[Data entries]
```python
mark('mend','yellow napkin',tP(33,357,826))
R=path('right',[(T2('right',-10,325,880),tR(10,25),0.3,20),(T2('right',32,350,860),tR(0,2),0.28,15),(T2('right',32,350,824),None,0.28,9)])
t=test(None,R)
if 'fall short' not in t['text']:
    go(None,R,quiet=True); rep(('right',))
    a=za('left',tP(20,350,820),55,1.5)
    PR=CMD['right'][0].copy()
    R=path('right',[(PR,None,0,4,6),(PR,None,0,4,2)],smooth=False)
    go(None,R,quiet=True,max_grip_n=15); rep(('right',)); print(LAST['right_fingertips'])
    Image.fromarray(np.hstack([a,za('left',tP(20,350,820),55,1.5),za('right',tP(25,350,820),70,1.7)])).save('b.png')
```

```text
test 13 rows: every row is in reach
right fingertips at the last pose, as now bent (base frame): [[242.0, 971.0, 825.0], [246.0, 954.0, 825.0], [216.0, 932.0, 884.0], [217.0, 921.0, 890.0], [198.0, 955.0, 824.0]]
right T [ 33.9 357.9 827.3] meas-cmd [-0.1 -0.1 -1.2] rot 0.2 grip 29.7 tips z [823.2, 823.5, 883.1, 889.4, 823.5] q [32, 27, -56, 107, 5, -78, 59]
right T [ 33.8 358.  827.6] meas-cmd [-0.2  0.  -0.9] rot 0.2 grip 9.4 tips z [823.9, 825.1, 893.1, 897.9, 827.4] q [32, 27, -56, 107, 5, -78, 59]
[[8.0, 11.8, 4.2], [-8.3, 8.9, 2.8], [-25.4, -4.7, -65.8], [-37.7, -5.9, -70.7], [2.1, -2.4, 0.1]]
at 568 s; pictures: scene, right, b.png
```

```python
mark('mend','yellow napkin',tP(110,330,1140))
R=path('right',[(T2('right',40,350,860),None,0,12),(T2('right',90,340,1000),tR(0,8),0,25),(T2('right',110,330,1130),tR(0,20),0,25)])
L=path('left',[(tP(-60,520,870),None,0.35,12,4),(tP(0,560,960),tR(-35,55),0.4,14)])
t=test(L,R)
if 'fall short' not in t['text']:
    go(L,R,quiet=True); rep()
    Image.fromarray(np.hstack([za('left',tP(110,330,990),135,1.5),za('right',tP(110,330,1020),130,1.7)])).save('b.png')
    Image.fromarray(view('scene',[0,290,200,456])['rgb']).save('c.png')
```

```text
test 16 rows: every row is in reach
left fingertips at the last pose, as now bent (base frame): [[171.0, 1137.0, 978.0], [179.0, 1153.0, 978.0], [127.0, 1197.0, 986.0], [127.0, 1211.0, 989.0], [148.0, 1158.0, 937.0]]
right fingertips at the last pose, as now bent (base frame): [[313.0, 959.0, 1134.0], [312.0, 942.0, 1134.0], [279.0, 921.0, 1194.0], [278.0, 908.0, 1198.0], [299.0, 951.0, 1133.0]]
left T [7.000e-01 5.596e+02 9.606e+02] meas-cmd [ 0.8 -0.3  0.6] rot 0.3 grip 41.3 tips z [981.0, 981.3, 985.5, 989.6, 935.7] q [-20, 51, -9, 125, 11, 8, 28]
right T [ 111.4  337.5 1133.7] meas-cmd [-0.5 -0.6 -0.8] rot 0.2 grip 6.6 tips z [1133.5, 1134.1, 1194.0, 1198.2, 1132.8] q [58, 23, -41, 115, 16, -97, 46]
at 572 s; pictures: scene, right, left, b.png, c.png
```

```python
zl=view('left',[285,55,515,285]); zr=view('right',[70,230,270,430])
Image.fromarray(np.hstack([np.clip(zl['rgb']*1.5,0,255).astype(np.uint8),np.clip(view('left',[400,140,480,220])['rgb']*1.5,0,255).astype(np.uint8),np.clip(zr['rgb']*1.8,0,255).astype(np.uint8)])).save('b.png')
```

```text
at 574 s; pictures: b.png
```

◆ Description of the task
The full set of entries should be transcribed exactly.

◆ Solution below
```python
mark('mend','yellow napkin',tP(33,357,826))
R=path('right',[(T2('right',-10,325,880),tR(10,25),0.3,20),(T2('right',32,350,860),tR(0,2),0.28,15),(T2('right',32,350,824),None,0.28,9)])
t=test(None,R)
if 'fall short' not in t['text']:
    go(None,R,quiet=True); rep(('right',))
    a=za('left',tP(20,350,820),55,1.5)
    PR=CMD['right'][0].copy()
    R=path('right',[(PR,None,0,4,6),(PR,None,0,4,2)],smooth=False)
    go(None,R,quiet=True,max_grip_n=15); rep(('right',)); print(LAST['right_fingertips'])
    Image.fromarray(np.hstack([a,za('left',tP(20,350,820),55,1.5),za('right',tP(25,350,820),70,1.7)])).save('b.png')
```

```text
test 13 rows: every row is in reach
right fingertips at the last pose, as now bent (base frame): [[242.0, 971.0, 825.0], [246.0, 954.0, 825.0], [216.0, 932.0, 884.0], [217.0, 921.0, 890.0], [198.0, 955.0, 824.0]]
right T [ 33.9 357.9 827.3] meas-cmd [-0.1 -0.1 -1.2] rot 0.2 grip 29.7 tips z [823.2, 823.5, 883.1, 889.4, 823.5] q [32, 27, -56, 107, 5, -78, 59]
right T [ 33.8 358.  827.6] meas-cmd [-0.2  0.  -0.9] rot 0.2 grip 9.4 tips z [823.9, 825.1, 893.1, 897.9, 827.4] q [32, 27, -56, 107, 5, -78, 59]
[[8.0, 11.8, 4.2], [-8.3, 8.9, 2.8], [-25.4, -4.7, -65.8], [-37.7, -5.9, -70.7], [2.1, -2.4, 0.1]]
at 568 s; pictures: scene, right, b.png
```

```python
mark('mend','yellow napkin',tP(110,330,1140))
R=path('right',[(T2('right',40,350,860),None,0,12),(T2('right',90,340,1000),tR(0,8),0,25),(T2('right',110,330,1130),tR(0,20),0,25)])
L=path('left',[(tP(-60,520,870),None,0.35,12,4),(tP(0,560,960),tR(-35,55),0.4,14)])
t=test(L,R)
if 'fall short' not in t['text']:
    go(L,R,quiet=True); rep()
    Image.fromarray(np.hstack([za('left',tP(110,330,990),135,1.5),za('right',tP(110,330,1020),130,1.7)])).save('b.png')
    Image.fromarray(view('scene',[0,290,200,456])['rgb']).save('c.png')
```

```text
test 16 rows: every row is in reach
left fingertips at the last pose, as now bent (base frame): [[171.0, 1137.0, 978.0], [179.0, 1153.0, 978.0], [127.0, 1197.0, 986.0], [127.0, 1211.0, 989.0], [148.0, 1158.0, 937.0]]
right fingertips at the last pose, as now bent (base frame): [[313.0, 959.0, 1134.0], [312.0, 942.0, 1134.0], [279.0, 921.0, 1194.0], [278.0, 908.0, 1198.0], [299.0, 951.0, 1133.0]]
left T [7.000e-01 5.596e+02 9.606e+02] meas-cmd [ 0.8 -0.3  0.6] rot 0.3 grip 41.3 tips z [981.0, 981.3, 985.5, 989.6, 935.7] q [-20, 51, -9, 125, 11, 8, 28]
right T [ 111.4  337.5 1133.7] meas-cmd [-0.5 -0.6 -0.8] rot 0.2 grip 6.6 tips z [1133.5, 1134.1, 1194.0, 1198.2, 1132.8] q [58, 23, -41, 115, 16, -97, 46]
at 572 s; pictures: scene, right, left, b.png, c.png
```

```python
zl=view('left',[285,55,515,285]); zr=view('right',[70,230,270,430])
Image.fromarray(np.hstack([np.clip(zl['rgb']*1.5,0,255).astype(np.uint8),np.clip(view('left',[400,140,480,220])['rgb']*1.5,0,255).astype(np.uint8),np.clip(zr['rgb']*1.8,0,255).astype(np.uint8)])).save('b.png')
```

```text
at 574 s; pictures: b.png
```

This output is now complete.